I am against the motion “
Hong Kong is a good place to nurture
In recent years, Hong Kong has held several large-scale international sport competitions. And our athletes got good results in these competitions too. Thus, some people think that
Hong Kong is
a good place to nurture professional athletes. But I strongly believe that Hong
Kong is not a good place to nurture professional athletes because Hong Kong does not have a sporting culture or enough
support for athletes.
The Hong Kong education policies are one of the factors. The education system in
Hong Kong is examination-oriented. Most of the
Hongkongers, especially employers, will only focus on students’ academic
results. Many of them think that sport is not important at all. Also, some
parents will force their children to focus on academic results even if their
children have talents in sports. Our education system
ignores the talents of sports players and is unfavourable to sporting development.
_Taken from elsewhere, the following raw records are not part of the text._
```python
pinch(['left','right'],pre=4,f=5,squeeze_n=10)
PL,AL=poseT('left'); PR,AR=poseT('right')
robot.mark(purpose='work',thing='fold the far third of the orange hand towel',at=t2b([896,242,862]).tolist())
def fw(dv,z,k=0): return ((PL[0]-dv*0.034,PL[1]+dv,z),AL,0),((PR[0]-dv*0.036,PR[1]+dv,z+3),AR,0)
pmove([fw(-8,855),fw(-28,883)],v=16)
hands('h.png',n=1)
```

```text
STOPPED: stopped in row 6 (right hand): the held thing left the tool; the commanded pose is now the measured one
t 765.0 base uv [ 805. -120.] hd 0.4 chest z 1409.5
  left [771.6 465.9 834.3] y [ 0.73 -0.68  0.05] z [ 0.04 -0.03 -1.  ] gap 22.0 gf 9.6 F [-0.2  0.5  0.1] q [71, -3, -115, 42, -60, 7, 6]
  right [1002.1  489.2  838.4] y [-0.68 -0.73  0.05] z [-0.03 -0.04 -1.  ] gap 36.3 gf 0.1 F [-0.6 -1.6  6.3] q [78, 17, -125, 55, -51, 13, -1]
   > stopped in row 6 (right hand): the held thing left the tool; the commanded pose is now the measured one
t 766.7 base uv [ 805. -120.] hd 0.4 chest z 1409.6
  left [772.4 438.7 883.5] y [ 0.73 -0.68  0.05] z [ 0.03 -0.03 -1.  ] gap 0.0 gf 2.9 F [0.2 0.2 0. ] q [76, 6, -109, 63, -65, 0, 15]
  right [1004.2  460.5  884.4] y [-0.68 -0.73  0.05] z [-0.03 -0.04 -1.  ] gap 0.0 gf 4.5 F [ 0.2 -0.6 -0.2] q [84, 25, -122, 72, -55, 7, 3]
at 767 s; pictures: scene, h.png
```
Second, Hong Kong does not have enough resources or facilities to develop or nurture professional athletes.
Hong Kong only has one organization
– Hong Kong Sports Institute – to nurture athletes.
Although HKSI provides many elite sports projects like badminton, gymnastics
and swimming, they are not enough to provide a
good environment for athletes to have comprehensive training. Hong
Kong also lacks internationally
recognized venues for training. We all know that it is not possible for HKSI to
provide all venues and facilities for each type of sports. So, how can we
nurture professional athletes successfully in
an inadequate environment?
Moreover, the sports atmosphere in Hong Kong is too weak. Hongkongers focus more on work and business. Not many people are willing to spend time to do sports or have sports training.
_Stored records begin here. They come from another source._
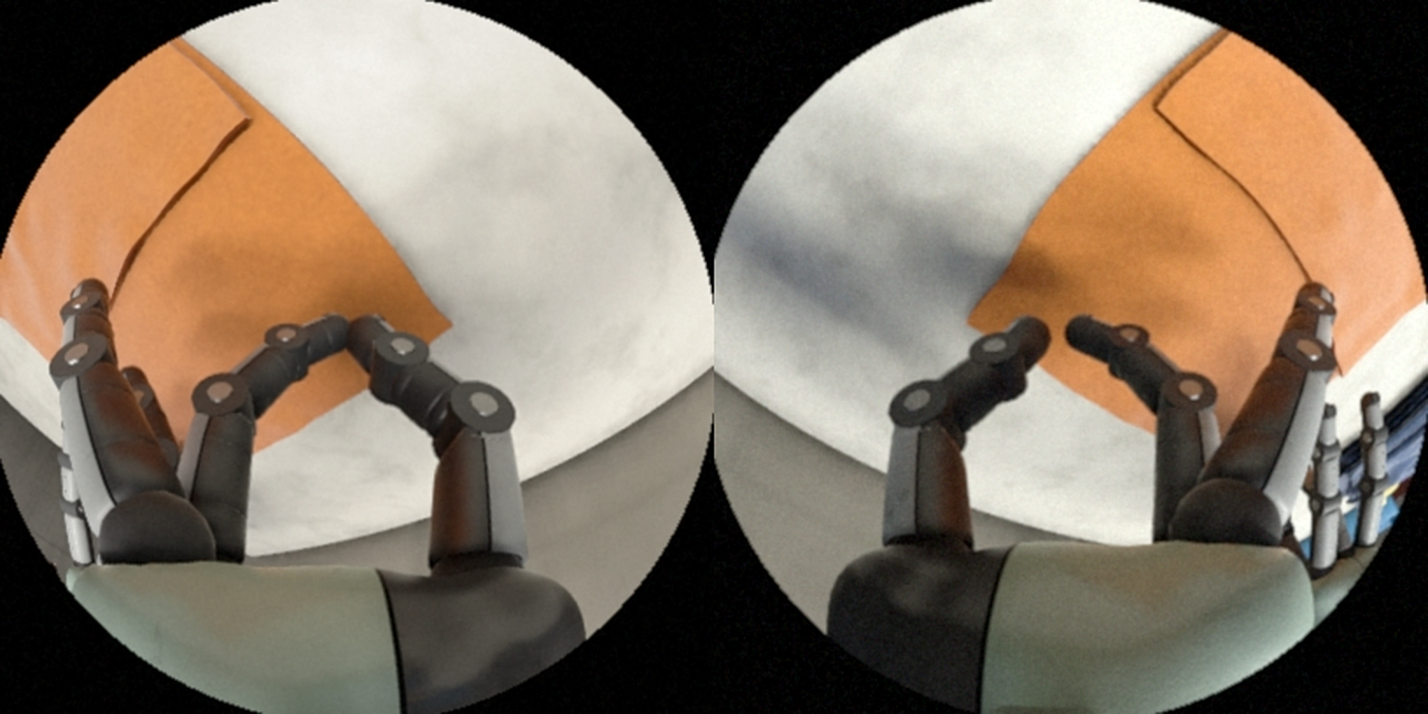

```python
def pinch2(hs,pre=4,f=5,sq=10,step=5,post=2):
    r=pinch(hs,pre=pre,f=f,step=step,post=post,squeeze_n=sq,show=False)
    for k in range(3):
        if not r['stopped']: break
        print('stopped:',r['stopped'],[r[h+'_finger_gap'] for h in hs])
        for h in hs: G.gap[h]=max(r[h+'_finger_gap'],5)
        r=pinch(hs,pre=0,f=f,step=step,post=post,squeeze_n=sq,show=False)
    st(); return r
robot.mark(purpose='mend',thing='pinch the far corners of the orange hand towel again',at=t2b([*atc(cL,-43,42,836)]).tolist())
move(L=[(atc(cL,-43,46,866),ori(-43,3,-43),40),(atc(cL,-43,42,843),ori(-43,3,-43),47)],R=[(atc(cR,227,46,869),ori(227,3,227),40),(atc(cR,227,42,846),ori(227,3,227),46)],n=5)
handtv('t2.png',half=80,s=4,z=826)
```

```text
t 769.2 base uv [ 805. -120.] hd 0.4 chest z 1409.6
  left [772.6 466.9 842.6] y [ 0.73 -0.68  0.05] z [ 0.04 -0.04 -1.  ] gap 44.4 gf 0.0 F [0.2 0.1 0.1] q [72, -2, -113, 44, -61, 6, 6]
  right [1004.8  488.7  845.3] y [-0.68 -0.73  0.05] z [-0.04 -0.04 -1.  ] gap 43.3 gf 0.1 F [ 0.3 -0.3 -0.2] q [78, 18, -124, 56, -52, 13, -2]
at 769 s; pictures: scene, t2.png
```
Hong Kong emphasizes economic
development but not sports development. Thus, the sports atmosphere in Hong Kong is not strong enough. Furthermore, the sports development in Hong Kong lacks
government support. To obtain qualification to represent Hong
Kong in international events, potential
athletes have to rely on their own resources and
training. This will increase the difficulty for athletes to build up their professionalism in sports.
Critics may argue that there are good and professional athletes, such as Wong Kam Po and Lee Wai Sze, in Hong Kong, and this proves that Hong Kong is a good place to nurture professional athletes. However, the Hong Kong cycling team is training in Guang Zhou and Shenzhen most of the time due to the venue problem –
Hong Kong does not have a
formal venue for cycling. And this shows that Hong Kong
does not have enough resources, facilities or government support to nurture athletes. Therefore, I believe that Hong
Kong is not a good place to nurture professional athletes.
To sum up, I strongly believe that Hong Kong is not a good place to nurture professional athletes. Unless the government and the authorities formulate a set of comprehensive and long-term sports development policies to build a perfect platform for our talented players and athletes, it will still be difficult for our players to become professional athletes.